Created on 05 Nov 2025

Authors

Ghoreyshi, Z., Debnath, S., Olawuni, P., Armstrong, A., Somarelli, J., George, J. T.

Abstract

While contemporary cancer treatment strategies have significantly prolonged the lives of patients, therapeutic resistance remains a predominant cause of disease progression and cancer-related deaths. Cancer therapy often induces gene regulatory responses that promote cell survival in the face of this therapy. Herein, we sought to develop a stochastic model of the response to repeat therapeutic challenge. This model integrates reinforcement learning to account for environmental history-dependent cellular transitions and growth dynamics.
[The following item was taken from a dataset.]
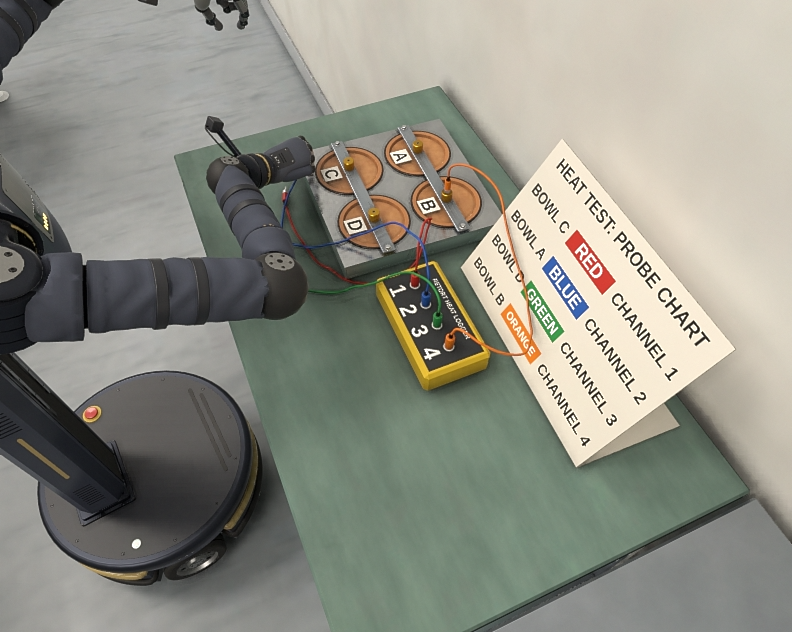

When applied to prostate cancer, this memory-driven adaptive model successfully captures the experimentally-observed dynamics of drug-sensitive and drug-resistant LNCaP cells under varying dosing schedules of androgen receptor blockade with enzalutamide (enza), significantly outperforming traditional transition models that lack history dependence. This performance is especially evident in the ability of our approach to robustly predict stochastic fluctuations in cancer cell population sizes across the entire disease trajectory, including subtle, later-emerging responses following initial therapy. The model was further evaluated by predicting the control of resistant cells in an enza environment by modeling inhibition of the p38/MAPK pro-survival stress axis, which was then validated experimentally. Lastly, we developed and applied a patient-calibrated model using prostate-specific antigen (PSA) data from clinical patient cohorts undergoing intermittent androgen deprivation therapy. Our model accurately predicts the PSA dynamics under repeated treatment cycles and effectively distinguishing between patients who respond and those who do not respond to treatment, thereby providing quantitative insight into prostate cancer progression. We anticipate that such adaptive modeling frameworks will be broadly useful for predicting cancer treatment outcomes and developing optimized adaptive therapeutic strategies tailored to patient-specific disease dynamics in additional cancer contexts.

Preprint server: bioRxiv
The authors list and abstract were imported from bioRxiv on 05 Nov 2025.